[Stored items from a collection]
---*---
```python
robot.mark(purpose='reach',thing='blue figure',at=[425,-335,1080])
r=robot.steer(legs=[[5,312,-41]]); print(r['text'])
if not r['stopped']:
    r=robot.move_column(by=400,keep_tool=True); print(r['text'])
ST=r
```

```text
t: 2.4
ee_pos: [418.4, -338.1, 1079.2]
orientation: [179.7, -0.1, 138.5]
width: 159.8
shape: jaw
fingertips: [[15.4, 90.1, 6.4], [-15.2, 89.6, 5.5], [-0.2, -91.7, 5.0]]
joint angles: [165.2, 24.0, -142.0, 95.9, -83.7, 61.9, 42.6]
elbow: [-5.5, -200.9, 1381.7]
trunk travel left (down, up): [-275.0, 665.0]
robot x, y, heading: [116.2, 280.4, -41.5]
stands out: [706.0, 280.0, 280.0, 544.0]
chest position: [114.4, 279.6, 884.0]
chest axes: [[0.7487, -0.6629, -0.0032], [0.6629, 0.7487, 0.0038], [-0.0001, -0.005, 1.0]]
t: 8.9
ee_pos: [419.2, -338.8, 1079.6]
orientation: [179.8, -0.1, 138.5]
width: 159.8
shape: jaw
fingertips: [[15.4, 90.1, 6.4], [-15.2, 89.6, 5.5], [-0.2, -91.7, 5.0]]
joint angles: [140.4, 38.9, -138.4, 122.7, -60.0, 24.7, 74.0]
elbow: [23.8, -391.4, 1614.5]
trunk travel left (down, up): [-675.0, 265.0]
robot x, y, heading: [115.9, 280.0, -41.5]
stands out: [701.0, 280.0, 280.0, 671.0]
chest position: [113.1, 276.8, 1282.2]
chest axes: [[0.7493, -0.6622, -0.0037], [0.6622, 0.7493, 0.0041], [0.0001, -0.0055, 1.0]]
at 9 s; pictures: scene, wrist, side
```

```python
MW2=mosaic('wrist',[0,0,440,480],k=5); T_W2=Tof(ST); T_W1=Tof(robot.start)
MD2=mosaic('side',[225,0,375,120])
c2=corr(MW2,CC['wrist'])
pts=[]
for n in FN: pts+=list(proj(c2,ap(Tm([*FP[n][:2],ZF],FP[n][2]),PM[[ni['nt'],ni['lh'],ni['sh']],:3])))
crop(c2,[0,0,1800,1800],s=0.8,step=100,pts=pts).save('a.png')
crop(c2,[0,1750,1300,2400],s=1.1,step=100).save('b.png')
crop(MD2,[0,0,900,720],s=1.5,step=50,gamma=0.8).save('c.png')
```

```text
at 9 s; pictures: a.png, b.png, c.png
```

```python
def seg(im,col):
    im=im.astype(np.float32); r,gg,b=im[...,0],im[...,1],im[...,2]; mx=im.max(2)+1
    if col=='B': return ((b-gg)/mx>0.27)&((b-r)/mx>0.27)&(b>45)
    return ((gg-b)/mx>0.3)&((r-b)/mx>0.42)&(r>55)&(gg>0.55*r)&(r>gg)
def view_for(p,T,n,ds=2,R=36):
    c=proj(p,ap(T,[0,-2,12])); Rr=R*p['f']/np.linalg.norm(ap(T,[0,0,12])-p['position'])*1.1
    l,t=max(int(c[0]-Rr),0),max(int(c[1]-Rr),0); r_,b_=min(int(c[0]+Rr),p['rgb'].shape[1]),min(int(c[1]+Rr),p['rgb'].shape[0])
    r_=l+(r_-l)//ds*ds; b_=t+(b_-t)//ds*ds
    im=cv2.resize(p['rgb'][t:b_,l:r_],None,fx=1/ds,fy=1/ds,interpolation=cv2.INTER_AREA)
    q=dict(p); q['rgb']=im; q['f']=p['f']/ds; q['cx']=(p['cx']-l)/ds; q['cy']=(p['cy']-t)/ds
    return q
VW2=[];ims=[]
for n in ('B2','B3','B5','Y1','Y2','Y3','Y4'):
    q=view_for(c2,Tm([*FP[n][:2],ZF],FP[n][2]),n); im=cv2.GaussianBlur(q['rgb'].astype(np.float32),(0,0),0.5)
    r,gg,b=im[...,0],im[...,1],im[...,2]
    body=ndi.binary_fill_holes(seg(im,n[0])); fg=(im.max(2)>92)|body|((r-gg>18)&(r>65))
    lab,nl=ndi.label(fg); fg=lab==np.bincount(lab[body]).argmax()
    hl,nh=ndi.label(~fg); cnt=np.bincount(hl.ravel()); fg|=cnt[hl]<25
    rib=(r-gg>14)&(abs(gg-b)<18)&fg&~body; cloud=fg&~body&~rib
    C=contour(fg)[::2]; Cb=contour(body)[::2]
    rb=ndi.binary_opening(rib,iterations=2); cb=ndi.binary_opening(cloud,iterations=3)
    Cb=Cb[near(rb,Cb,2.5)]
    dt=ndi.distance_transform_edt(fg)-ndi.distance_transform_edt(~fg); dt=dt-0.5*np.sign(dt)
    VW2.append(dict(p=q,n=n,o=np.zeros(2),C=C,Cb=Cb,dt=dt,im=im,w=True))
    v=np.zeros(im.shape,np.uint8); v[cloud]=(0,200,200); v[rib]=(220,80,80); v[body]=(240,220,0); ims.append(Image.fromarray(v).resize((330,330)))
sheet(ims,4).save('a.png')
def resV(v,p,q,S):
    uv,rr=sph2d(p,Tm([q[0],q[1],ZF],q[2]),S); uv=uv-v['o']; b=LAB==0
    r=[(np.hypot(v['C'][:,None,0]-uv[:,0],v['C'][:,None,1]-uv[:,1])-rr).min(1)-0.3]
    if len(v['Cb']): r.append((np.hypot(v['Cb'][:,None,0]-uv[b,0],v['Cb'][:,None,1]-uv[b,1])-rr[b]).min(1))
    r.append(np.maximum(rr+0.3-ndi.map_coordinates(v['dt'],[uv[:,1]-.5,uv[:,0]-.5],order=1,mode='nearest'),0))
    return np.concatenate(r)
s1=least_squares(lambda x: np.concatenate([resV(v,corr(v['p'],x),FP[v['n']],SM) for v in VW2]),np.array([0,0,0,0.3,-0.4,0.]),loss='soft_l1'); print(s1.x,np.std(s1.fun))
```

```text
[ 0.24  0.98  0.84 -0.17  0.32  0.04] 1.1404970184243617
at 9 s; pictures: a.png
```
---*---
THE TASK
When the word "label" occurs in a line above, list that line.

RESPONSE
    lab,nl=ndi.label(fg); fg=lab==np.bincount(lab[body]).argmax()
    hl,nh=ndi.label(~fg); cnt=np.bincount(hl.ravel()); fg|=cnt[hl]<25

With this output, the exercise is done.